The innermost layer (tunica intima) of the aorta is made up of one layer of endothelial cells. Just like all cells, endothelial cells are are enclosed by a biological membrane consisting of a phospholipid bilayer. Per glycerophospholipid, two fatty acyl chains are esterified, which yield a roughly cylindrical molecule (the hydrocarbon region) that can easily pack in parallel to form extended sheets of membranes. A particularly central quantity is the area (A) per lipid molecule, which denotes the cross-section of the cylindrical space occupied by a phospholipid. Various studies of fully hydrated, fluid phase, model phosphatidylcholine bilayers have demonstrated that introducing one or more carbon-cabon cis double bonds into the saturated acyl chains will increase the cross-sectional area (A) by approximately 18%. Thus, an 8.5% increased interchain distance results in a 33% decreased attraction energy per pair of fatty acyl carbon atoms. Consequently, due to reduced van der Waals interactions, an increased interchain distance of a phospholipid results in more membrane flexibility.
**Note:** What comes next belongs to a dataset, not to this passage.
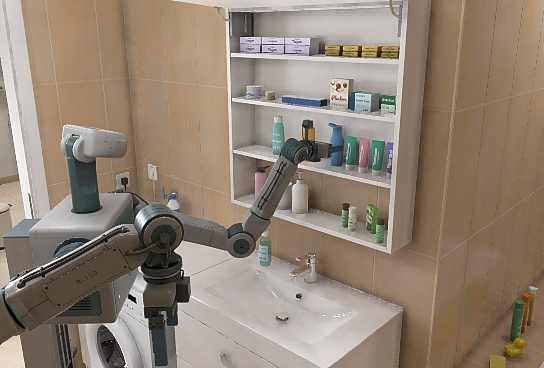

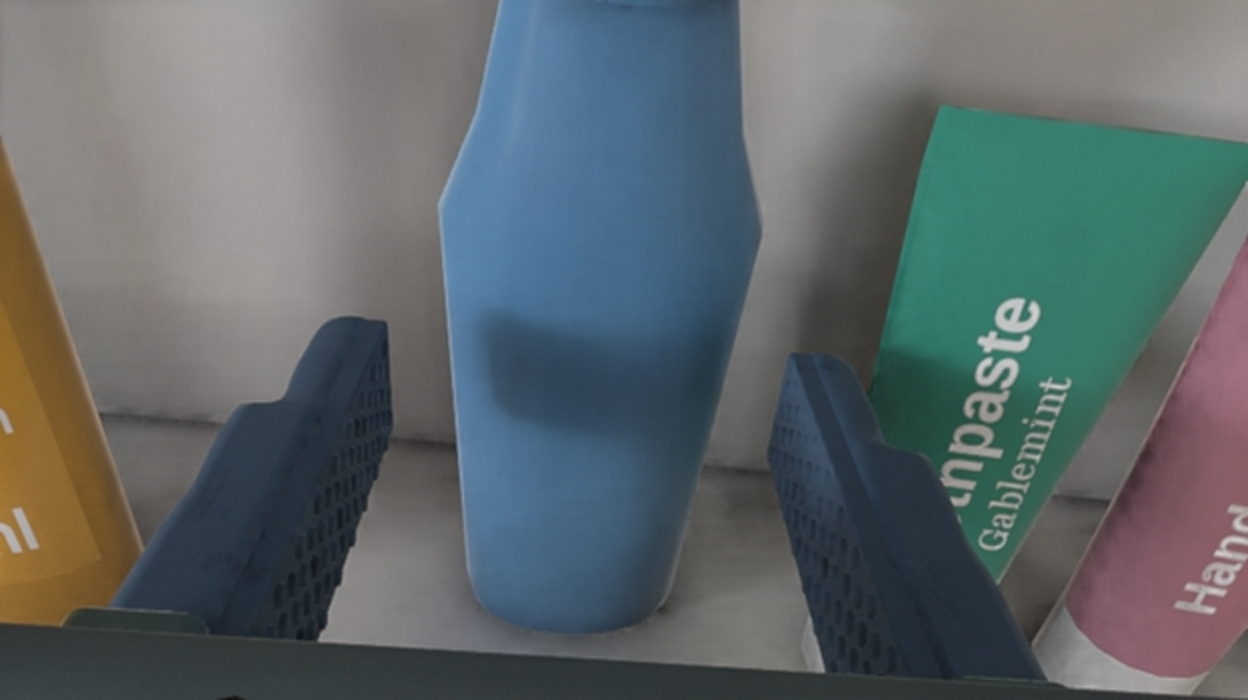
High level of fat in diet results in an increase in plasma saturated free fatty acid levels, which cause a decrease in long-chain polyunsaturated acyl chains in membrane bilayers, decreased membrane flexibility, a decrease in all functional Class 1 glucose transporters, and ultimately, a chronic reduced ATP production, which establishes an increased endothelial dysfunction. This may be the basis of the aortic rupture.
We speculate that aerobic exercise is essential for restoring flexibility to stiff membranes. Exercise training showed direct effects on the 'browning' of white fat through irisin. The function of brown adipose tissue is to transfer energy from fatty acids into heat. Because brown adipose tissue is more saturated than white adipose tissue, and because exercise burns mostly brown fat, exercise acts to reduce the body's saturated fatty acid content, and consequently, an increase in membrane flexibility.
For more detailed information read references 1, and 2.
1. Rob N.M. Weijers. Lipid composition of cell membranes and its relevance in type 2 diabetes. Curr Diabetes Rev 2012; 8: 390-400.
thank you all another explanation is that high level of dietary fats regardless of source and type increases bile production and therefore bile acids and salts. methionine is needed to produce cysteine for taurine formation which is needed to synthesis taurocholic acid, in turn shortage of methionine will be occurred , in that case elastine synthesis will be reduced. Elastine is necessary for aortic flexibility consequently.
Supplementation of methionine more than requirement and also methyl donor like choline in high dietary fat will reduce the incidence and in agreement with Weijer,s phospholipid synthesis enhances which is effective in this regard.
With regard to medium chain saturated fatty acids, lauric and capric acid, there are published reports of antiinflammatory benefit. I suspect that this benefit derives from their amphiphilicity, membrane stabilization, increase in zeta potential (to more negative values), increase in protein-water interfacial tension, and increase in microvascular perfusion. Further, I suggest that well-controlled prospective in vivo studies, would validate my speculation. A major part of the antiinflammatory, pleiotropic properties of ascorbic acid, are likely to be based on similar considerations.